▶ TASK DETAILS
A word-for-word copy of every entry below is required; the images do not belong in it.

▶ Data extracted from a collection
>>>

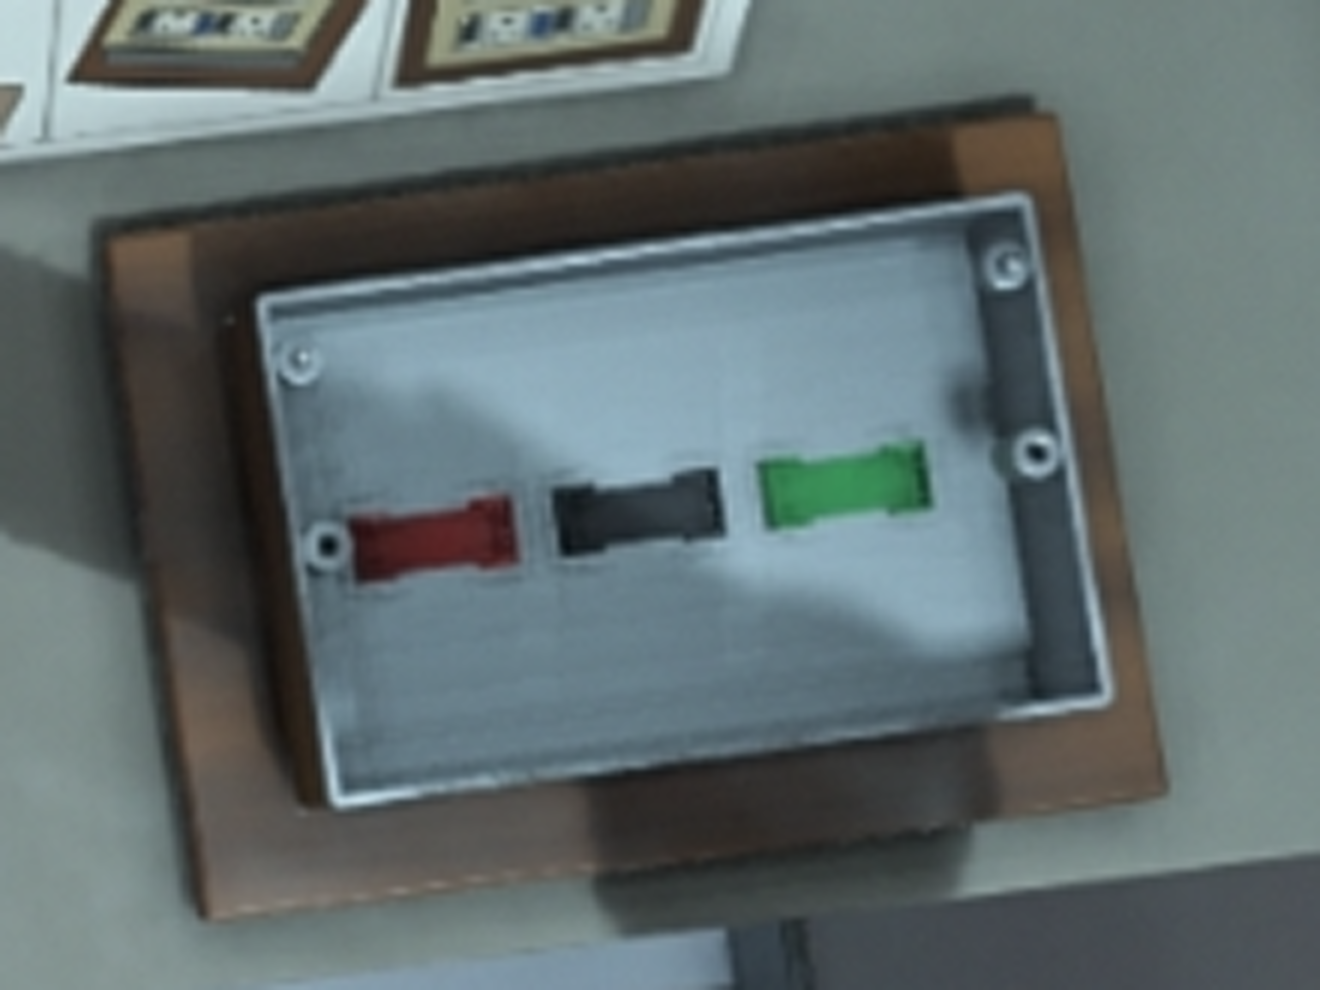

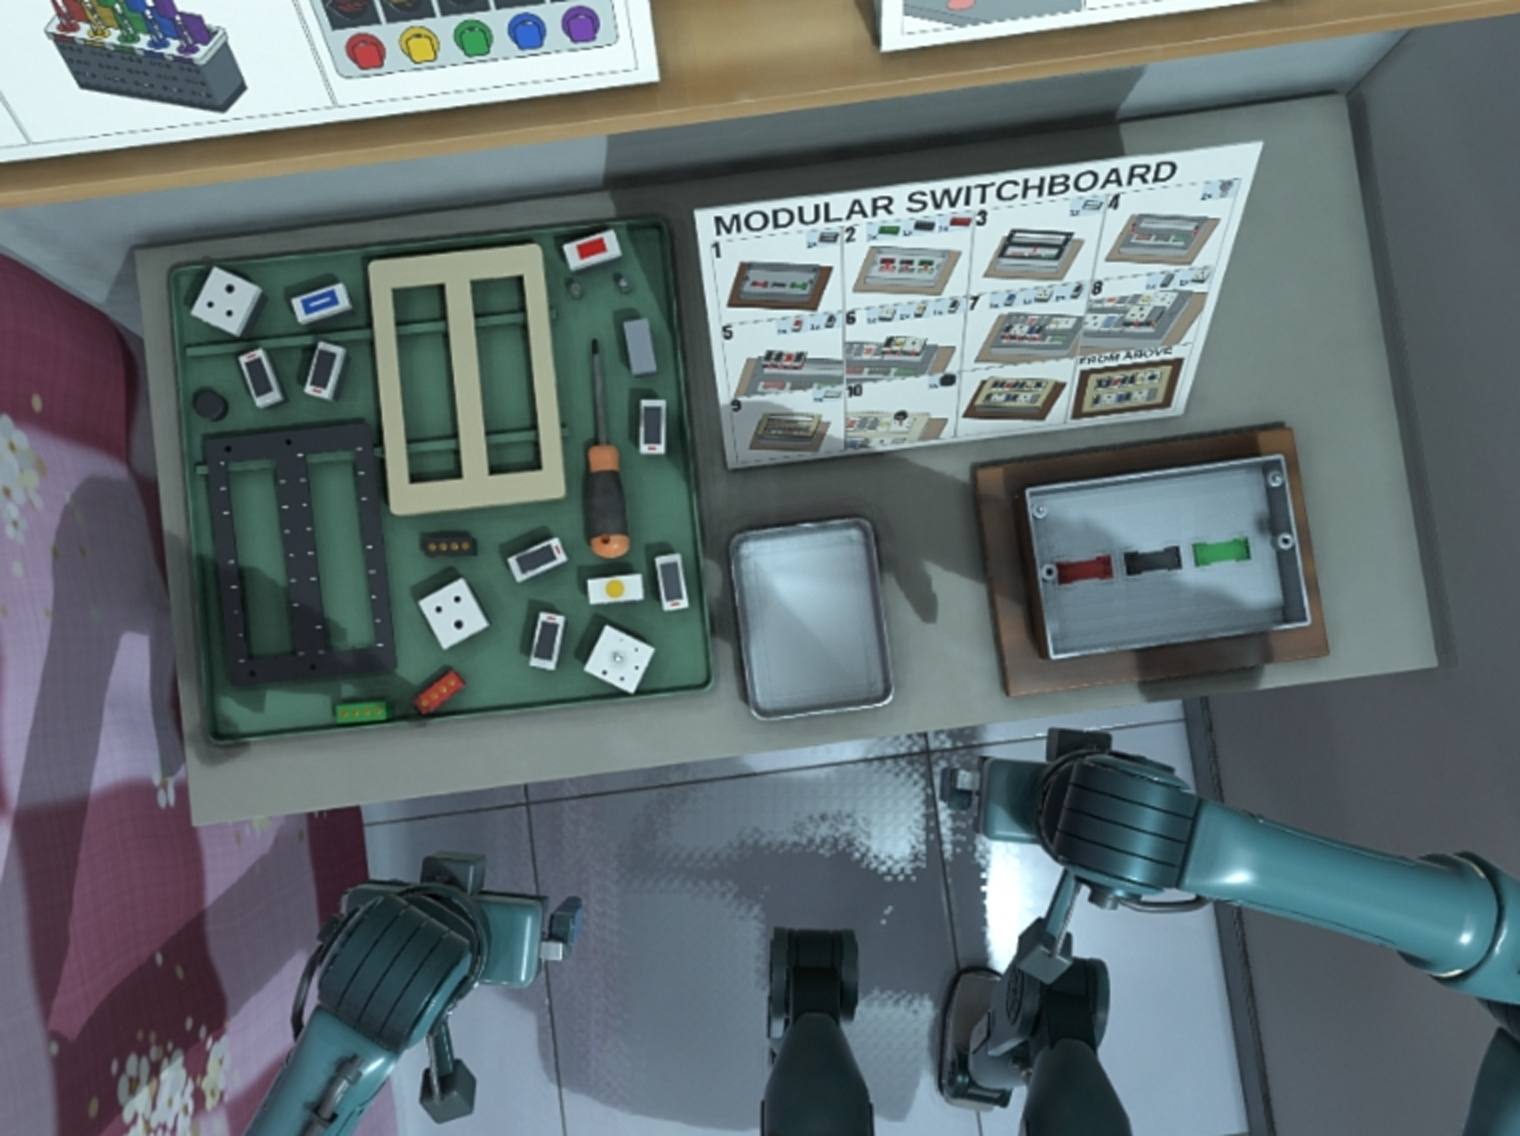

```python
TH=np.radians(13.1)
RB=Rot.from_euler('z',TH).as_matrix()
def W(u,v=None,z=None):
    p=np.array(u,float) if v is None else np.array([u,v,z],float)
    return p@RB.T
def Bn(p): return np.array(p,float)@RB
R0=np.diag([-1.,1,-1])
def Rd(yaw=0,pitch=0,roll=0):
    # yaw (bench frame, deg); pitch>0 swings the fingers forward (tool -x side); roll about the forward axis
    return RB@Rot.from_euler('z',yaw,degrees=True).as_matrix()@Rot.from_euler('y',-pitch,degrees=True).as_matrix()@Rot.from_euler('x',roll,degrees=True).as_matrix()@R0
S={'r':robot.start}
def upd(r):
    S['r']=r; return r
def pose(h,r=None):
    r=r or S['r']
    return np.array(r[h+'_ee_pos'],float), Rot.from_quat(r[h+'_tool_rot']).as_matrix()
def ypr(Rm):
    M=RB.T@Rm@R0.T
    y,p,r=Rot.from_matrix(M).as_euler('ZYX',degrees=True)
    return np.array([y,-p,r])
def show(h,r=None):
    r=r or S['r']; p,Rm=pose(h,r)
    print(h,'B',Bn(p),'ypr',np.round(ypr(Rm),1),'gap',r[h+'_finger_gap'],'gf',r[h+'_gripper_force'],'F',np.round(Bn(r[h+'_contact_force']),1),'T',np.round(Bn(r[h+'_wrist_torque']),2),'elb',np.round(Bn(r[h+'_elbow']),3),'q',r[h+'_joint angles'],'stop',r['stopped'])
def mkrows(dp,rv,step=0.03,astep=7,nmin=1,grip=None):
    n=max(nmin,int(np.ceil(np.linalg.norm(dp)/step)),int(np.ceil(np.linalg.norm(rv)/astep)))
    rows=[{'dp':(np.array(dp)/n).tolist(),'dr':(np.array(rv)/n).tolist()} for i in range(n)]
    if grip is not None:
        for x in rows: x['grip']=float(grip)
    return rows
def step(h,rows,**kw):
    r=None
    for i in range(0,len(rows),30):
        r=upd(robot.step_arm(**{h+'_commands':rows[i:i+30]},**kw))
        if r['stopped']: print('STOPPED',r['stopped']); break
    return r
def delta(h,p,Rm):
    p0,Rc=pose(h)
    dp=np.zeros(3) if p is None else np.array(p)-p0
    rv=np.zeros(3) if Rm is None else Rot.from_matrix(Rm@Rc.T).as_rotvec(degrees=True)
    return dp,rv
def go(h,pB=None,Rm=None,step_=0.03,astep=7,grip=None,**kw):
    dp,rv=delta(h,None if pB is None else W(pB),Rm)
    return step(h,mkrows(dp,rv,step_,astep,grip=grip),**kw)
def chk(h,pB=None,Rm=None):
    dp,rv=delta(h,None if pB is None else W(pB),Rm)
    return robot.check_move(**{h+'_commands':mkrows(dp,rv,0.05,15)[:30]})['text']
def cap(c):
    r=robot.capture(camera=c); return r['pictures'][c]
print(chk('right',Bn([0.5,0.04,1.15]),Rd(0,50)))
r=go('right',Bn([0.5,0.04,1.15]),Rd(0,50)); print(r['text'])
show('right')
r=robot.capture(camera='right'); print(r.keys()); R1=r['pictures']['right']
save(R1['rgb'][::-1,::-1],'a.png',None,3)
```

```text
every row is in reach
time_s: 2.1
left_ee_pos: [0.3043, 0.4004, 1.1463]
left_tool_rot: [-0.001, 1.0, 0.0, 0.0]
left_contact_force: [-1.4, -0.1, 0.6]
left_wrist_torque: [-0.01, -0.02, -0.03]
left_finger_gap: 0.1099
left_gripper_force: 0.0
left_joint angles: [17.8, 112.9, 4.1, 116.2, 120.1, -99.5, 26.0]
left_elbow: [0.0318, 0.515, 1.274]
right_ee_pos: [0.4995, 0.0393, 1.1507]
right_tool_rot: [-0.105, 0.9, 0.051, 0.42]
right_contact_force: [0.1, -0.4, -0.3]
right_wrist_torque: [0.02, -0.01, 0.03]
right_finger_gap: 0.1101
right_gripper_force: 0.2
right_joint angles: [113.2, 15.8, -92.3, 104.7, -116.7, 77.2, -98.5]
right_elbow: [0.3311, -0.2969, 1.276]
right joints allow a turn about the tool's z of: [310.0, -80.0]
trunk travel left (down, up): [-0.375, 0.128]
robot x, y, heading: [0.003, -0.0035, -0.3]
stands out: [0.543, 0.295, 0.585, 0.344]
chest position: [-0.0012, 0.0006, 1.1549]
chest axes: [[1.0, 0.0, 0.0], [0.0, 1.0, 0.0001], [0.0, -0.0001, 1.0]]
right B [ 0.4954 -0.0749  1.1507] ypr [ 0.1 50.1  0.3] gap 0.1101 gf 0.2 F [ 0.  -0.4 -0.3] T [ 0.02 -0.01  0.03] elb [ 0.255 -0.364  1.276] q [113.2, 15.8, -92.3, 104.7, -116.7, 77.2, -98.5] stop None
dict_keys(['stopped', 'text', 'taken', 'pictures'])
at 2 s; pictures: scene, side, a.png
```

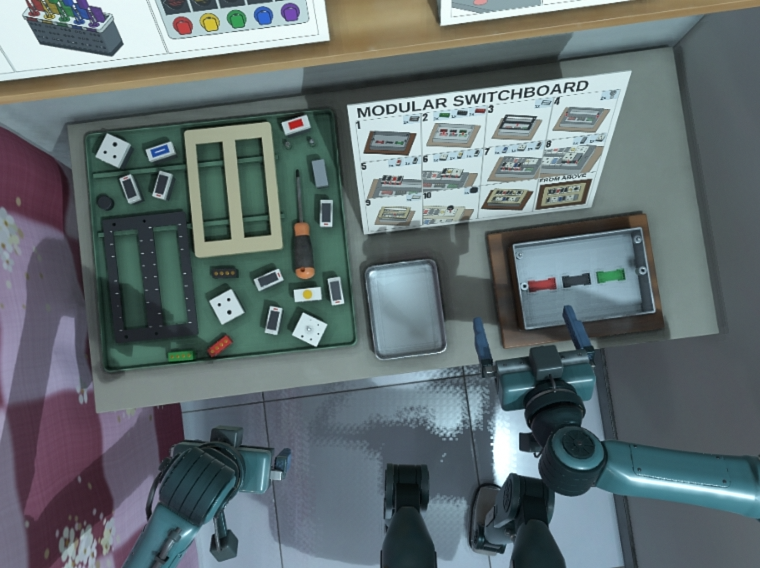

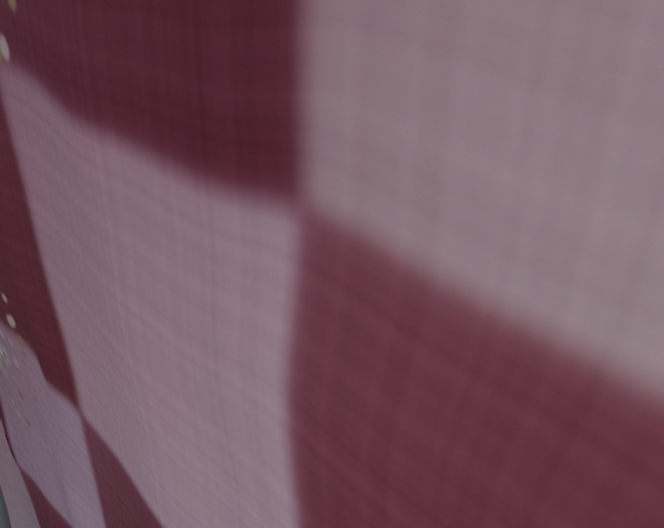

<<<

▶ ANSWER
```python
TH=np.radians(13.1)
RB=Rot.from_euler('z',TH).as_matrix()
def W(u,v=None,z=None):
    p=np.array(u,float) if v is None else np.array([u,v,z],float)
    return p@RB.T
def Bn(p): return np.array(p,float)@RB
R0=np.diag([-1.,1,-1])
def Rd(yaw=0,pitch=0,roll=0):
    # yaw (bench frame, deg); pitch>0 swings the fingers forward (tool -x side); roll about the forward axis
    return RB@Rot.from_euler('z',yaw,degrees=True).as_matrix()@Rot.from_euler('y',-pitch,degrees=True).as_matrix()@Rot.from_euler('x',roll,degrees=True).as_matrix()@R0
S={'r':robot.start}
def upd(r):
    S['r']=r; return r
def pose(h,r=None):
    r=r or S['r']
    return np.array(r[h+'_ee_pos'],float), Rot.from_quat(r[h+'_tool_rot']).as_matrix()
def ypr(Rm):
    M=RB.T@Rm@R0.T
    y,p,r=Rot.from_matrix(M).as_euler('ZYX',degrees=True)
    return np.array([y,-p,r])
def show(h,r=None):
    r=r or S['r']; p,Rm=pose(h,r)
    print(h,'B',Bn(p),'ypr',np.round(ypr(Rm),1),'gap',r[h+'_finger_gap'],'gf',r[h+'_gripper_force'],'F',np.round(Bn(r[h+'_contact_force']),1),'T',np.round(Bn(r[h+'_wrist_torque']),2),'elb',np.round(Bn(r[h+'_elbow']),3),'q',r[h+'_joint angles'],'stop',r['stopped'])
def mkrows(dp,rv,step=0.03,astep=7,nmin=1,grip=None):
    n=max(nmin,int(np.ceil(np.linalg.norm(dp)/step)),int(np.ceil(np.linalg.norm(rv)/astep)))
    rows=[{'dp':(np.array(dp)/n).tolist(),'dr':(np.array(rv)/n).tolist()} for i in range(n)]
    if grip is not None:
        for x in rows: x['grip']=float(grip)
    return rows
def step(h,rows,**kw):
    r=None
    for i in range(0,len(rows),30):
        r=upd(robot.step_arm(**{h+'_commands':rows[i:i+30]},**kw))
        if r['stopped']: print('STOPPED',r['stopped']); break
    return r
def delta(h,p,Rm):
    p0,Rc=pose(h)
    dp=np.zeros(3) if p is None else np.array(p)-p0
    rv=np.zeros(3) if Rm is None else Rot.from_matrix(Rm@Rc.T).as_rotvec(degrees=True)
    return dp,rv
def go(h,pB=None,Rm=None,step_=0.03,astep=7,grip=None,**kw):
    dp,rv=delta(h,None if pB is None else W(pB),Rm)
    return step(h,mkrows(dp,rv,step_,astep,grip=grip),**kw)
def chk(h,pB=None,Rm=None):
    dp,rv=delta(h,None if pB is None else W(pB),Rm)
    return robot.check_move(**{h+'_commands':mkrows(dp,rv,0.05,15)[:30]})['text']
def cap(c):
    r=robot.capture(camera=c); return r['pictures'][c]
print(chk('right',Bn([0.5,0.04,1.15]),Rd(0,50)))
r=go('right',Bn([0.5,0.04,1.15]),Rd(0,50)); print(r['text'])
show('right')
r=robot.capture(camera='right'); print(r.keys()); R1=r['pictures']['right']
save(R1['rgb'][::-1,::-1],'a.png',None,3)
```

```text
every row is in reach
time_s: 2.1
left_ee_pos: [0.3043, 0.4004, 1.1463]
left_tool_rot: [-0.001, 1.0, 0.0, 0.0]
left_contact_force: [-1.4, -0.1, 0.6]
left_wrist_torque: [-0.01, -0.02, -0.03]
left_finger_gap: 0.1099
left_gripper_force: 0.0
left_joint angles: [17.8, 112.9, 4.1, 116.2, 120.1, -99.5, 26.0]
left_elbow: [0.0318, 0.515, 1.274]
right_ee_pos: [0.4995, 0.0393, 1.1507]
right_tool_rot: [-0.105, 0.9, 0.051, 0.42]
right_contact_force: [0.1, -0.4, -0.3]
right_wrist_torque: [0.02, -0.01, 0.03]
right_finger_gap: 0.1101
right_gripper_force: 0.2
right_joint angles: [113.2, 15.8, -92.3, 104.7, -116.7, 77.2, -98.5]
right_elbow: [0.3311, -0.2969, 1.276]
right joints allow a turn about the tool's z of: [310.0, -80.0]
trunk travel left (down, up): [-0.375, 0.128]
robot x, y, heading: [0.003, -0.0035, -0.3]
stands out: [0.543, 0.295, 0.585, 0.344]
chest position: [-0.0012, 0.0006, 1.1549]
chest axes: [[1.0, 0.0, 0.0], [0.0, 1.0, 0.0001], [0.0, -0.0001, 1.0]]
right B [ 0.4954 -0.0749  1.1507] ypr [ 0.1 50.1  0.3] gap 0.1101 gf 0.2 F [ 0.  -0.4 -0.3] T [ 0.02 -0.01  0.03] elb [ 0.255 -0.364  1.276] q [113.2, 15.8, -92.3, 104.7, -116.7, 77.2, -98.5] stop None
dict_keys(['stopped', 'text', 'taken', 'pictures'])
at 2 s; pictures: scene, side, a.png
```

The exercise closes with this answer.